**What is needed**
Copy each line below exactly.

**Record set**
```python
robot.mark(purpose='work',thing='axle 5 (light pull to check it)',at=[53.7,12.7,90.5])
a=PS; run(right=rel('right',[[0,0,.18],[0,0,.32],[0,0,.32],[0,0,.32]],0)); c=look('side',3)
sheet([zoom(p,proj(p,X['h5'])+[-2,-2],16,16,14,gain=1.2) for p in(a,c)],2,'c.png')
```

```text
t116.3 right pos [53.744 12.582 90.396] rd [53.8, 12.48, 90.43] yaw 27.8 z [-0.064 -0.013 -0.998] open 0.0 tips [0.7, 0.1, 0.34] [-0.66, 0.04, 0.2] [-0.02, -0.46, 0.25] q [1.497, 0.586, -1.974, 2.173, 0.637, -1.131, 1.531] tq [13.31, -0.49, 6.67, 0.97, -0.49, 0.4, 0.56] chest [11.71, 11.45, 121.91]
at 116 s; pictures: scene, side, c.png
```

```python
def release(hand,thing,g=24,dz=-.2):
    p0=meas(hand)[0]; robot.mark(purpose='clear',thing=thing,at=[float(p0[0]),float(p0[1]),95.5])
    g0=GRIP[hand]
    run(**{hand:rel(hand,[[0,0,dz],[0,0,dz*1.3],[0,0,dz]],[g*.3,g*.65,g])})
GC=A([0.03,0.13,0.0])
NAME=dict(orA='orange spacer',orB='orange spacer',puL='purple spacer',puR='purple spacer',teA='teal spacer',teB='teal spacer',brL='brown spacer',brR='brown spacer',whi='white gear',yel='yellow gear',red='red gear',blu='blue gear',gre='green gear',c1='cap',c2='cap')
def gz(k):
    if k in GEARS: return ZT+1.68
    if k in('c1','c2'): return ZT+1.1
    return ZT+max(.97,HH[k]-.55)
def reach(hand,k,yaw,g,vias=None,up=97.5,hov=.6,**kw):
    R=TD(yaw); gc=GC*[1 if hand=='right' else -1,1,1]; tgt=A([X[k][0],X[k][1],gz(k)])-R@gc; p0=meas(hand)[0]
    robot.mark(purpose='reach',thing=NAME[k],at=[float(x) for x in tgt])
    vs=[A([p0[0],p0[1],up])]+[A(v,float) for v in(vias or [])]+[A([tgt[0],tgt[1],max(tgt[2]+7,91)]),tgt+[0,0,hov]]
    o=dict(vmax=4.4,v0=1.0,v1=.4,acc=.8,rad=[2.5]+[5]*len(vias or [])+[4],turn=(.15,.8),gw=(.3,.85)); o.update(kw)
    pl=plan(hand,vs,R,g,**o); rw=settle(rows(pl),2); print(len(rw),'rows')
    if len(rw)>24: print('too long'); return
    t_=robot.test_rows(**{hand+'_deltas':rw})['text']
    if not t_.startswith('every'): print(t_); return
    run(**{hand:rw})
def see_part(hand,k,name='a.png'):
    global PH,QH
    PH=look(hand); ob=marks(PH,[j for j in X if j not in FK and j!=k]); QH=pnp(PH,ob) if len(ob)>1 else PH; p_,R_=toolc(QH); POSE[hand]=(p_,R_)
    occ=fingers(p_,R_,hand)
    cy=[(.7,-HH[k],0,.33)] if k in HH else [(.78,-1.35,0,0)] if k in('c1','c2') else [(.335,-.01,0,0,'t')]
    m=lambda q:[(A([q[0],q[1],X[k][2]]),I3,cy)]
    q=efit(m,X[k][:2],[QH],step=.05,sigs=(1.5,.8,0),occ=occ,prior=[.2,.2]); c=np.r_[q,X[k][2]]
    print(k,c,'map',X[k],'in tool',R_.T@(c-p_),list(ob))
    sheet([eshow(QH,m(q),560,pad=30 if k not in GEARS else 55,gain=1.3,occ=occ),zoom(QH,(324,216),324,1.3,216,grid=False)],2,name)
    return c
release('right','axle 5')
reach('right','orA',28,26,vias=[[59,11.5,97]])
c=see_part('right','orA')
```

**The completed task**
```python
robot.mark(purpose='work',thing='axle 5 (light pull to check it)',at=[53.7,12.7,90.5])
a=PS; run(right=rel('right',[[0,0,.18],[0,0,.32],[0,0,.32],[0,0,.32]],0)); c=look('side',3)
sheet([zoom(p,proj(p,X['h5'])+[-2,-2],16,16,14,gain=1.2) for p in(a,c)],2,'c.png')
```

```text
t116.3 right pos [53.744 12.582 90.396] rd [53.8, 12.48, 90.43] yaw 27.8 z [-0.064 -0.013 -0.998] open 0.0 tips [0.7, 0.1, 0.34] [-0.66, 0.04, 0.2] [-0.02, -0.46, 0.25] q [1.497, 0.586, -1.974, 2.173, 0.637, -1.131, 1.531] tq [13.31, -0.49, 6.67, 0.97, -0.49, 0.4, 0.56] chest [11.71, 11.45, 121.91]
at 116 s; pictures: scene, side, c.png
```

```python
def release(hand,thing,g=24,dz=-.2):
    p0=meas(hand)[0]; robot.mark(purpose='clear',thing=thing,at=[float(p0[0]),float(p0[1]),95.5])
    g0=GRIP[hand]
    run(**{hand:rel(hand,[[0,0,dz],[0,0,dz*1.3],[0,0,dz]],[g*.3,g*.65,g])})
GC=A([0.03,0.13,0.0])
NAME=dict(orA='orange spacer',orB='orange spacer',puL='purple spacer',puR='purple spacer',teA='teal spacer',teB='teal spacer',brL='brown spacer',brR='brown spacer',whi='white gear',yel='yellow gear',red='red gear',blu='blue gear',gre='green gear',c1='cap',c2='cap')
def gz(k):
    if k in GEARS: return ZT+1.68
    if k in('c1','c2'): return ZT+1.1
    return ZT+max(.97,HH[k]-.55)
def reach(hand,k,yaw,g,vias=None,up=97.5,hov=.6,**kw):
    R=TD(yaw); gc=GC*[1 if hand=='right' else -1,1,1]; tgt=A([X[k][0],X[k][1],gz(k)])-R@gc; p0=meas(hand)[0]
    robot.mark(purpose='reach',thing=NAME[k],at=[float(x) for x in tgt])
    vs=[A([p0[0],p0[1],up])]+[A(v,float) for v in(vias or [])]+[A([tgt[0],tgt[1],max(tgt[2]+7,91)]),tgt+[0,0,hov]]
    o=dict(vmax=4.4,v0=1.0,v1=.4,acc=.8,rad=[2.5]+[5]*len(vias or [])+[4],turn=(.15,.8),gw=(.3,.85)); o.update(kw)
    pl=plan(hand,vs,R,g,**o); rw=settle(rows(pl),2); print(len(rw),'rows')
    if len(rw)>24: print('too long'); return
    t_=robot.test_rows(**{hand+'_deltas':rw})['text']
    if not t_.startswith('every'): print(t_); return
    run(**{hand:rw})
def see_part(hand,k,name='a.png'):
    global PH,QH
    PH=look(hand); ob=marks(PH,[j for j in X if j not in FK and j!=k]); QH=pnp(PH,ob) if len(ob)>1 else PH; p_,R_=toolc(QH); POSE[hand]=(p_,R_)
    occ=fingers(p_,R_,hand)
    cy=[(.7,-HH[k],0,.33)] if k in HH else [(.78,-1.35,0,0)] if k in('c1','c2') else [(.335,-.01,0,0,'t')]
    m=lambda q:[(A([q[0],q[1],X[k][2]]),I3,cy)]
    q=efit(m,X[k][:2],[QH],step=.05,sigs=(1.5,.8,0),occ=occ,prior=[.2,.2]); c=np.r_[q,X[k][2]]
    print(k,c,'map',X[k],'in tool',R_.T@(c-p_),list(ob))
    sheet([eshow(QH,m(q),560,pad=30 if k not in GEARS else 55,gain=1.3,occ=occ),zoom(QH,(324,216),324,1.3,216,grid=False)],2,name)
    return c
release('right','axle 5')
reach('right','orA',28,26,vias=[[59,11.5,97]])
c=see_part('right','orA')
```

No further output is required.